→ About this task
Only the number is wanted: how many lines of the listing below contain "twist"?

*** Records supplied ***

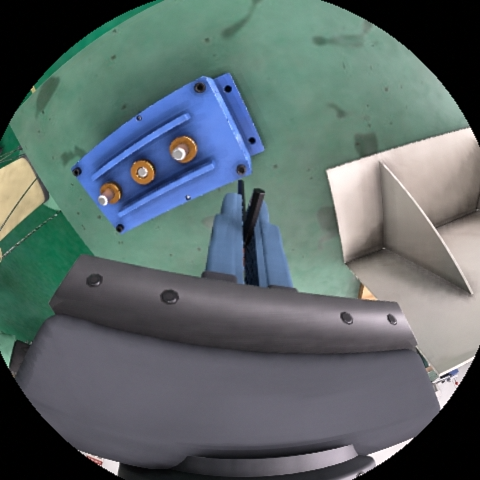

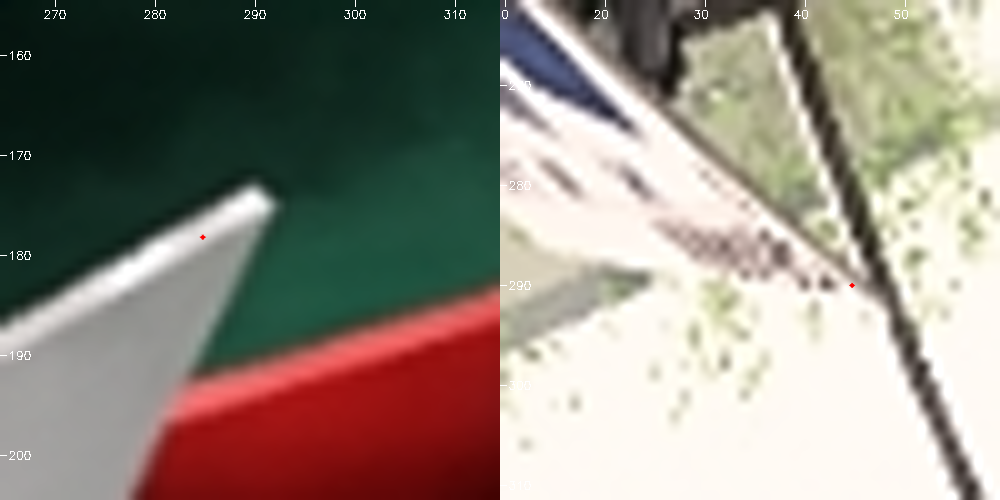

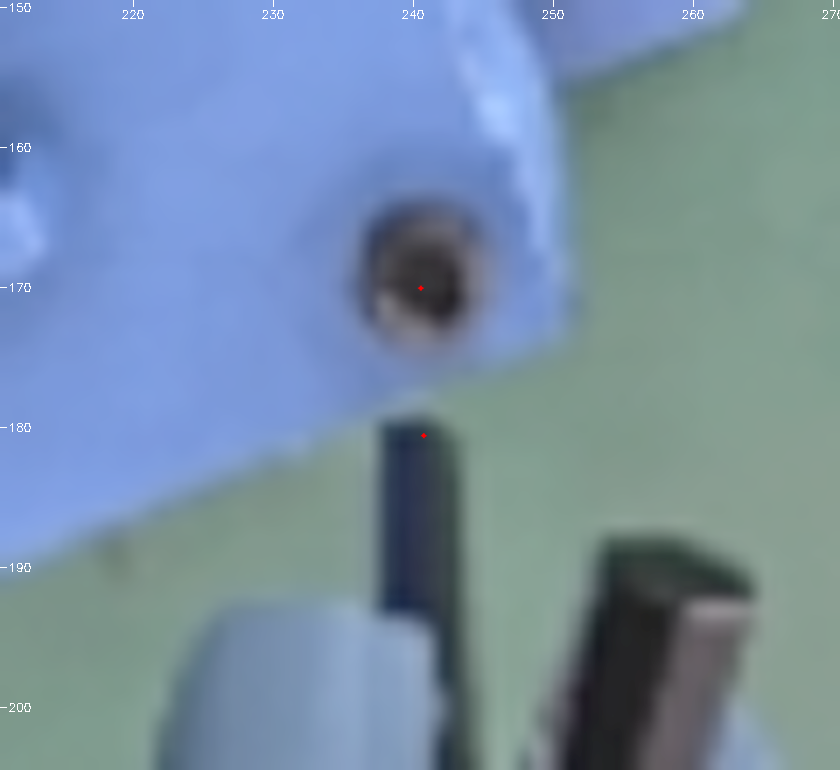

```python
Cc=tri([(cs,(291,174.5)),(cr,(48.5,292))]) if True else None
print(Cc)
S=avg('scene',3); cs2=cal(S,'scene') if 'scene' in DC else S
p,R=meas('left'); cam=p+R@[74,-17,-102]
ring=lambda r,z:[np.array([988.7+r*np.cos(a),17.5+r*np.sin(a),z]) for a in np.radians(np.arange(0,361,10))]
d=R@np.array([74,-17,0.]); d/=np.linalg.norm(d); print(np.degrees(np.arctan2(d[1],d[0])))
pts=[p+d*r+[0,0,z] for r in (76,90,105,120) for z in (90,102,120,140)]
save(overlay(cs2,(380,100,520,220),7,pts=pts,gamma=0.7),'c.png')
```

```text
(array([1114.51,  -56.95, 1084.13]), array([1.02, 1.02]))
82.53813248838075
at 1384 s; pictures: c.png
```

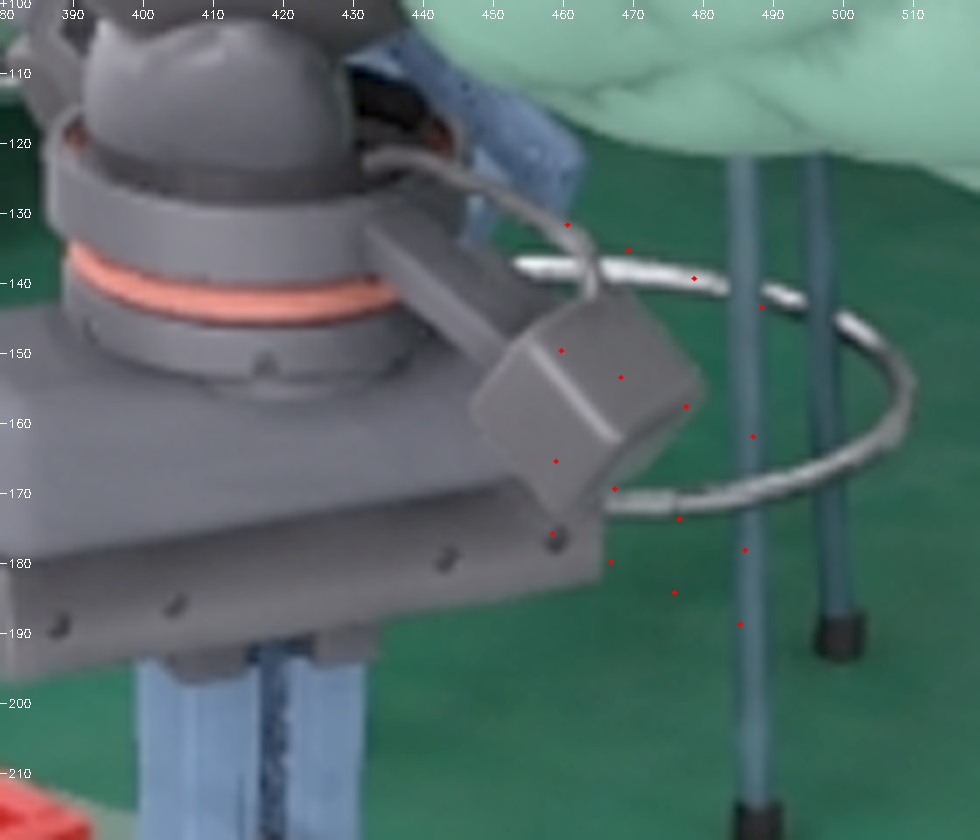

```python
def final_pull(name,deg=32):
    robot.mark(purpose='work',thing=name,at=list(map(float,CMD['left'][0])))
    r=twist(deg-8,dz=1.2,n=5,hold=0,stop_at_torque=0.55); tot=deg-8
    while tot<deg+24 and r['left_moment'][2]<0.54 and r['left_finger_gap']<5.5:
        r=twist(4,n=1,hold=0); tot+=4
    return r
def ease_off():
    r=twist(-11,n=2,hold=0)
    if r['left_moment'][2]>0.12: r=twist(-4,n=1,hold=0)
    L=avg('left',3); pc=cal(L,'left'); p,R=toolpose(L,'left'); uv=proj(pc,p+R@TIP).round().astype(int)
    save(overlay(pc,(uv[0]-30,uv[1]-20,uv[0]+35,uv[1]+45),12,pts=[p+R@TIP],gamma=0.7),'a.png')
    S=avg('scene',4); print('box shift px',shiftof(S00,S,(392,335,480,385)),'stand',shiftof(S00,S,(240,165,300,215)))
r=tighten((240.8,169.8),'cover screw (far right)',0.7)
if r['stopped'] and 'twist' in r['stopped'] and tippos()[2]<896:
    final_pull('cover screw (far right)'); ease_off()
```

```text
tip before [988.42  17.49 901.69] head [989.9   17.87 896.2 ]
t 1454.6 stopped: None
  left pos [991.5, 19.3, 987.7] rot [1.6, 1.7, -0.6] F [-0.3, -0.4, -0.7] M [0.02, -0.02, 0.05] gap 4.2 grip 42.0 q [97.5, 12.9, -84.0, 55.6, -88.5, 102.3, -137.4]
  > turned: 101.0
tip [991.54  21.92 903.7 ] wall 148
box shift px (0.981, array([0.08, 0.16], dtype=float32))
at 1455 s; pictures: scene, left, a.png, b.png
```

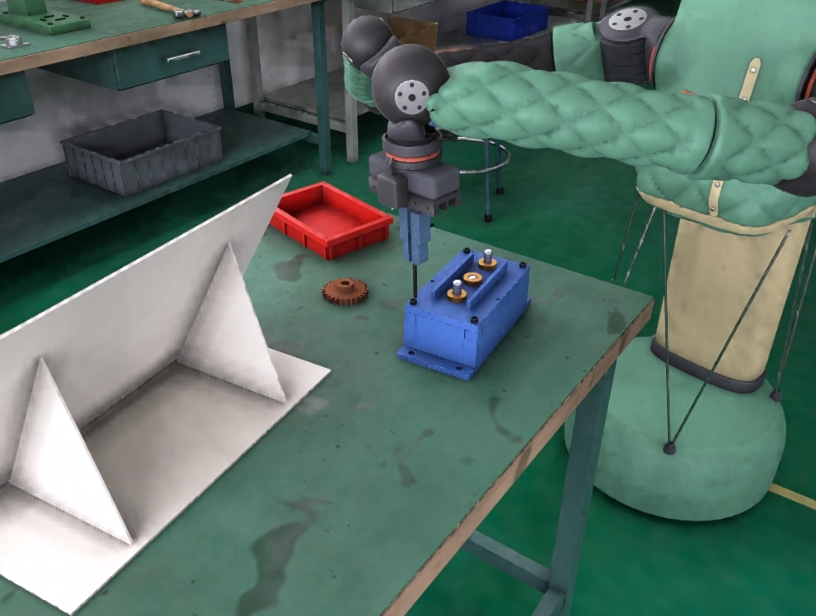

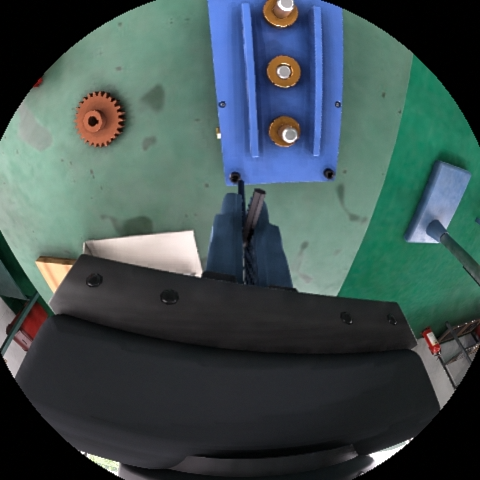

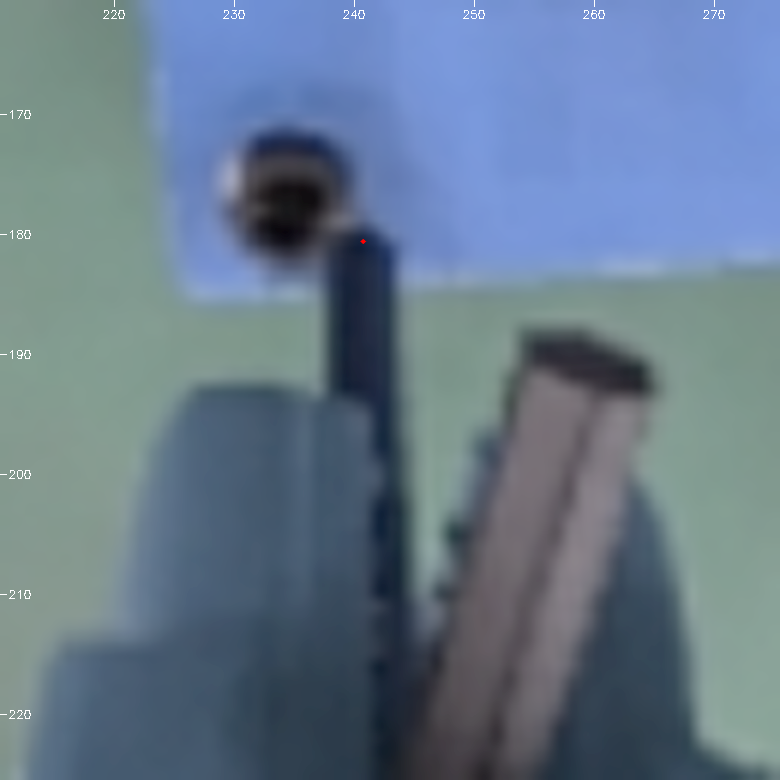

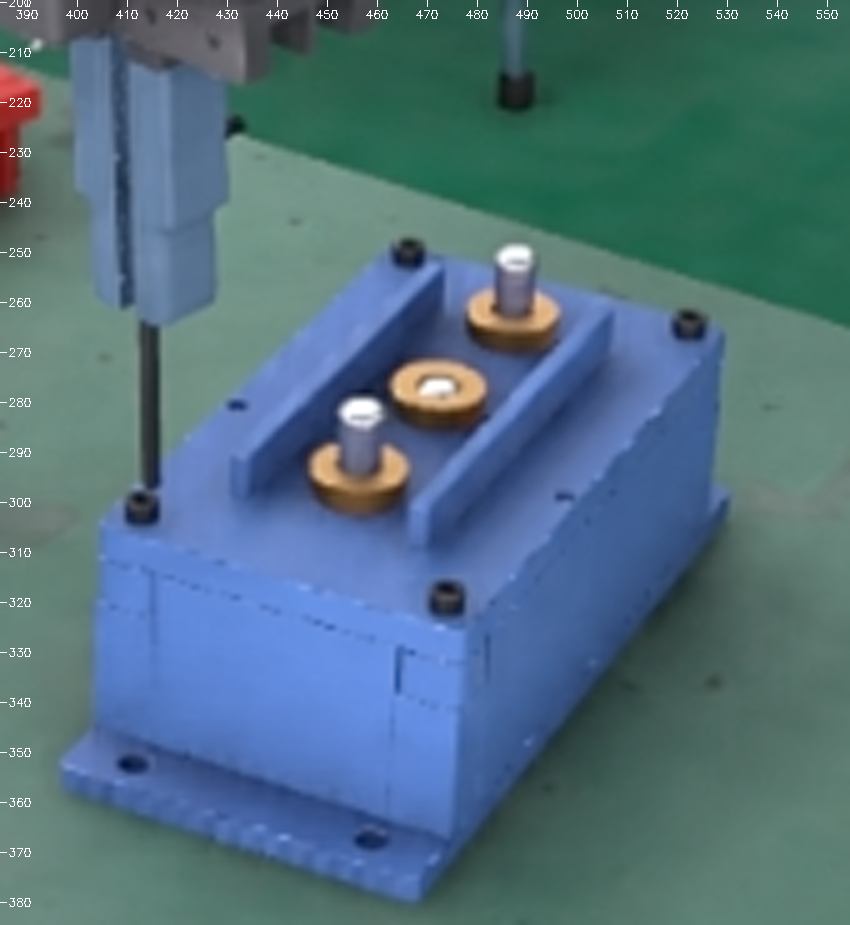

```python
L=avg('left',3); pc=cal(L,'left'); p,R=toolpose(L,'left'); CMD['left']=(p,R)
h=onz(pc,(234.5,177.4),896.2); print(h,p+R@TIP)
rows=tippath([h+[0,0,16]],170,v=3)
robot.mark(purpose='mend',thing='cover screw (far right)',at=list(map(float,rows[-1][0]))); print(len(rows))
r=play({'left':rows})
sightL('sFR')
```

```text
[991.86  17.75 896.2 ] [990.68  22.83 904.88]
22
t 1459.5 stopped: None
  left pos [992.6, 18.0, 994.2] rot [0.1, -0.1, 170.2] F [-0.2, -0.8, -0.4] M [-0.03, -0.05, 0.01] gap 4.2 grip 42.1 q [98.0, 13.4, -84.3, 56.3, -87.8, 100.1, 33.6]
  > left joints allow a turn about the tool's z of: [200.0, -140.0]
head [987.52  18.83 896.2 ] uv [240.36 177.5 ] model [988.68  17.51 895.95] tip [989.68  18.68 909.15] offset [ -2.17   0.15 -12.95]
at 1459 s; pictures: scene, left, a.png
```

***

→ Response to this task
5